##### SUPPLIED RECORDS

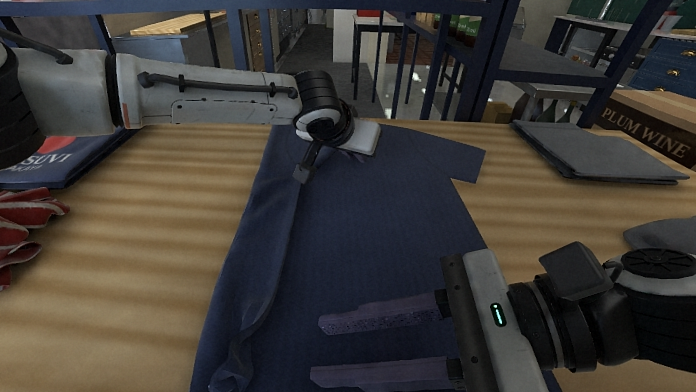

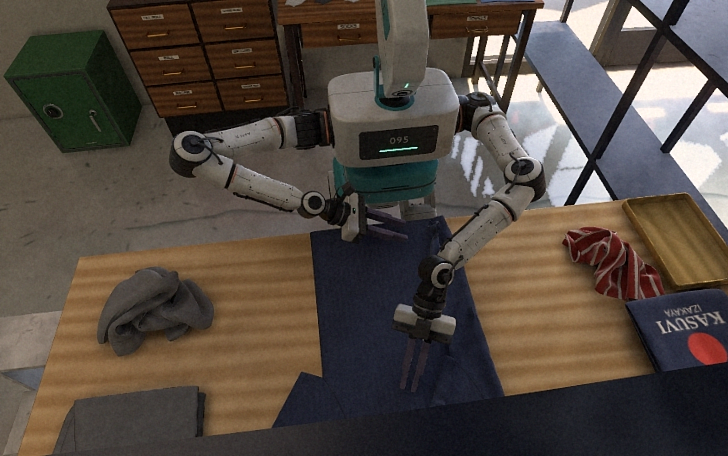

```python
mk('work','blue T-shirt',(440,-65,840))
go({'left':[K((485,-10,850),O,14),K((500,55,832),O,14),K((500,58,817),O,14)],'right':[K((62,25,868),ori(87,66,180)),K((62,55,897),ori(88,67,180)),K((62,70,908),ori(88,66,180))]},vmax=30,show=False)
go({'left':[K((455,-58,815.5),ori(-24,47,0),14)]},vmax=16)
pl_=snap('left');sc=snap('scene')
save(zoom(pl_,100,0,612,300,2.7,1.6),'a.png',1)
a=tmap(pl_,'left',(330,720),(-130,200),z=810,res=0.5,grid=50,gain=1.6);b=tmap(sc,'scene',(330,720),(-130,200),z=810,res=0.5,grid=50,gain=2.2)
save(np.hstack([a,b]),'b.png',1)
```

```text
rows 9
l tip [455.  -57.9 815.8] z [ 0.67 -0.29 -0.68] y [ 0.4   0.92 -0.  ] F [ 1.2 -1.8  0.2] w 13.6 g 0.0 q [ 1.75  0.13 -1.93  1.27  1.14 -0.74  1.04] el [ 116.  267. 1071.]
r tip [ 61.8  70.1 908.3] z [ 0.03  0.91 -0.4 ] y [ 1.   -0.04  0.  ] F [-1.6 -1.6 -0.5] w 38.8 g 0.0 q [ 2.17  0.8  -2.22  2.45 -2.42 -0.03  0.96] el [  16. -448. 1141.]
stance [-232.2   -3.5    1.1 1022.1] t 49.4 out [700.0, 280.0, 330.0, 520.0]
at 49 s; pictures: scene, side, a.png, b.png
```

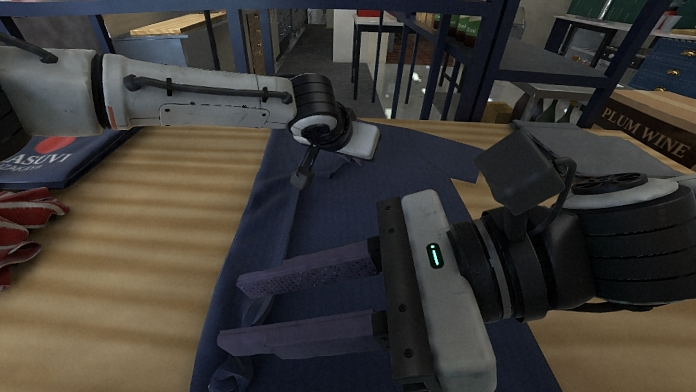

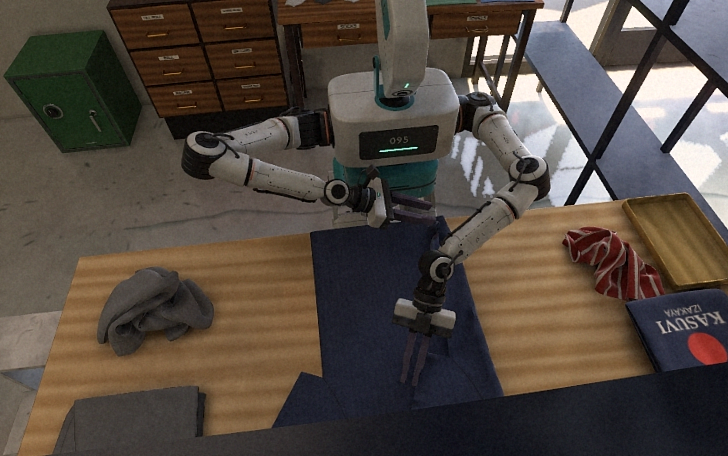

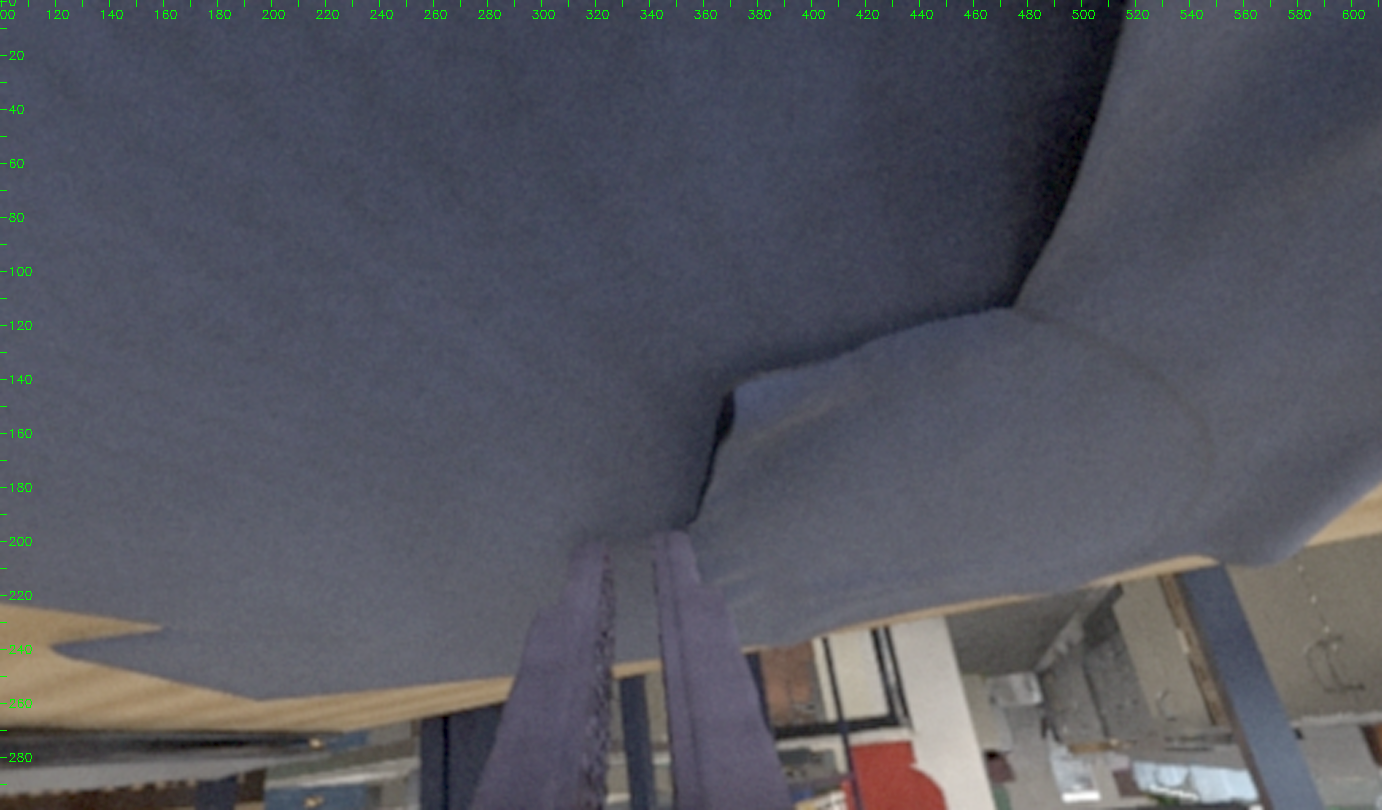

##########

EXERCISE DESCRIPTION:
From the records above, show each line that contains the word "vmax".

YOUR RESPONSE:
go({'left':[K((485,-10,850),O,14),K((500,55,832),O,14),K((500,58,817),O,14)],'right':[K((62,25,868),ori(87,66,180)),K((62,55,897),ori(88,67,180)),K((62,70,908),ori(88,66,180))]},vmax=30,show=False)
go({'left':[K((455,-58,815.5),ori(-24,47,0),14)]},vmax=16)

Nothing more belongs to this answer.